= Sticking probability =

The sticking probability is the probability that molecules are trapped on surfaces and adsorb chemically. From Langmuir's adsorption isotherm, molecules cannot adsorb on surfaces when the adsorption sites are already occupied by other molecules, so the sticking probability can be expressed as follows:

$S=S_0(1-\theta)$

where $S_0$ is the initial sticking probability and $\theta$ is the surface coverage fraction ranging from 0 to 1.

Similarly, when molecules adsorb on surfaces dissociatively, the sticking probability is

$S=S_0(1-\theta)^2$

The square is because a disassociation of 1 molecule into 2 parts requires 2 adsorption sites. These equations are simple and can be easily understood but cannot explain experimental results.

In 1958, P. Kisliuk presented an equation for the sticking probability that can explain experimental results. In his theory, molecules are trapped in precursor states of physisorption before chemisorption. Then the molecules meet adsorption sites that molecules can adsorb to chemically, so the molecules behave as follows.

If these sites are not occupied, molecules do the following (with probability in parentheses):

1. adsorb on the surface chemically ($P_a$)
2. desorb from the surface ($P_b$)
3. move to the next precursor state ($P_c$)

and if these sites are occupied, they

1. desorb from the surface ($P_b'$)
2. move to the next precursor state ($P_c'$)

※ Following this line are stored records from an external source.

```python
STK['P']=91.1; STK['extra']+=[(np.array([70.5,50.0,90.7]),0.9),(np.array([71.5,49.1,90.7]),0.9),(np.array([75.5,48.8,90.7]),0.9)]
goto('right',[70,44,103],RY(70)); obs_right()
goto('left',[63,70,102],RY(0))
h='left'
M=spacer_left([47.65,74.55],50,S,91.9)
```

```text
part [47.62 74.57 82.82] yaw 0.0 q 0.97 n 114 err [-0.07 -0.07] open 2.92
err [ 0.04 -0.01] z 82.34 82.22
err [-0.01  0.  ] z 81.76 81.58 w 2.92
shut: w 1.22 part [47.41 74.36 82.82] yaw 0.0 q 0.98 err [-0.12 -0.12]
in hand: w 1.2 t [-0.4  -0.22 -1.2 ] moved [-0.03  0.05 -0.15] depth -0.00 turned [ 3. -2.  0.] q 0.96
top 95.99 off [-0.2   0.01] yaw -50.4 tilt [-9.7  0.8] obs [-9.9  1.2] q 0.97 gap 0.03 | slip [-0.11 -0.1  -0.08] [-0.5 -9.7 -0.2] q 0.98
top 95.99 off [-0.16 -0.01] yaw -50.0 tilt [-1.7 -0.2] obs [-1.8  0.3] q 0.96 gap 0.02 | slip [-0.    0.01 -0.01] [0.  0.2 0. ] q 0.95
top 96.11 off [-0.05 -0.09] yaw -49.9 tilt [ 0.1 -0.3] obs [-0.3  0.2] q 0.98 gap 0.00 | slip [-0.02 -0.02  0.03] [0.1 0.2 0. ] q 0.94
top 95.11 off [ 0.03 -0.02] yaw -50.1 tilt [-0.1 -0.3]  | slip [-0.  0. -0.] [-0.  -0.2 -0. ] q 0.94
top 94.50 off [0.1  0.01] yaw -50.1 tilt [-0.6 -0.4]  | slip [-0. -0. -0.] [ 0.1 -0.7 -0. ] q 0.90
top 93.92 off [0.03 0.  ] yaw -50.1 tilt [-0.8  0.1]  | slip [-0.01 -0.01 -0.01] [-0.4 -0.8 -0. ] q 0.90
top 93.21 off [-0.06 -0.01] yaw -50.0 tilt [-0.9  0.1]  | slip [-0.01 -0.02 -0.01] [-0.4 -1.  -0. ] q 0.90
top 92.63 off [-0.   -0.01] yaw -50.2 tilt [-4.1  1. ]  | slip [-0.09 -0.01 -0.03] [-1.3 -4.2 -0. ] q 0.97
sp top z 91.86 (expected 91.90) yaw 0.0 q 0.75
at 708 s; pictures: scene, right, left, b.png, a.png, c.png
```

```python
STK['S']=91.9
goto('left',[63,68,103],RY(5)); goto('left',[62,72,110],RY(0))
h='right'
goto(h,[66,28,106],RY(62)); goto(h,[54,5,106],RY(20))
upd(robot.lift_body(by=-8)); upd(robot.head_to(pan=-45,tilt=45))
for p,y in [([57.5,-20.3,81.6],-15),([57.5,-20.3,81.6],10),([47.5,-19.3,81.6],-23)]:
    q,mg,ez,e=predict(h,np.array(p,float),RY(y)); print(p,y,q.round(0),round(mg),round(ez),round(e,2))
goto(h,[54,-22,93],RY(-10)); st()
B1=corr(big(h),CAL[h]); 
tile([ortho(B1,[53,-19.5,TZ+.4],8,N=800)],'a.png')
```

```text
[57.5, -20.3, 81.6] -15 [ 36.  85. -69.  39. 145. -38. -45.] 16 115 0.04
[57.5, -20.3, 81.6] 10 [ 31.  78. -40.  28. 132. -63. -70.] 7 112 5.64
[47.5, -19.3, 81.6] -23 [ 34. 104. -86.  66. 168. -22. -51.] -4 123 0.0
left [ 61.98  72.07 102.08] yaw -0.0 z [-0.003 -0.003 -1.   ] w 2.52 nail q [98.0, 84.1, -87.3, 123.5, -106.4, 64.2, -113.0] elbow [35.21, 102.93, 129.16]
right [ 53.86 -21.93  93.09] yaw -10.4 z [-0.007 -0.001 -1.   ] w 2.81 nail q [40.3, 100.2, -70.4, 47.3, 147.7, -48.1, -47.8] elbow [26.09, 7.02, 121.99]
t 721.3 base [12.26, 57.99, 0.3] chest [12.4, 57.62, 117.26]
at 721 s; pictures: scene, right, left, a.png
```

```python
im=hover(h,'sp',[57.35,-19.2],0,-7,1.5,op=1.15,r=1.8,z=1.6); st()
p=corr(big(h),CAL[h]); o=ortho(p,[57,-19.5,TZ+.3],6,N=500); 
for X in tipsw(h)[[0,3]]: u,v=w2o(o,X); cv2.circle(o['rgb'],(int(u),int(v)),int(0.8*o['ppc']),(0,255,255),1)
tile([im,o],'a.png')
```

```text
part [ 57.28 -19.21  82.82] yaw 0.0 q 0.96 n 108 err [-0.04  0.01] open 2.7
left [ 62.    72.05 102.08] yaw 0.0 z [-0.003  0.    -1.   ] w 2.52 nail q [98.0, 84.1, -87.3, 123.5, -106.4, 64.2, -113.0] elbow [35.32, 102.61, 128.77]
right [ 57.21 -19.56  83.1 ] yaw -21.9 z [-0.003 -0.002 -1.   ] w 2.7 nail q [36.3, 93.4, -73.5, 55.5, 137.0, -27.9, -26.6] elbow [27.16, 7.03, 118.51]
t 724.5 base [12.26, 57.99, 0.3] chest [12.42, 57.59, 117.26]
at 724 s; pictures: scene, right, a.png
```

Note that an occupied site is defined as one where there is a chemically bonded adsorbate so by definition it would be $P_a'=0$. Then the sticking probability is, according to equation (6) of the reference,

$S=S_0\left(1+\frac{\theta}{1-\theta} K \right)^{-1} = S_0 \frac{1-\theta}{1 + (K-1)\theta}$

$K = \frac{P_b'}{P_a} + P_b$

When $K=1$, this equation is identical in result to Langmuir's adsorption isotherm.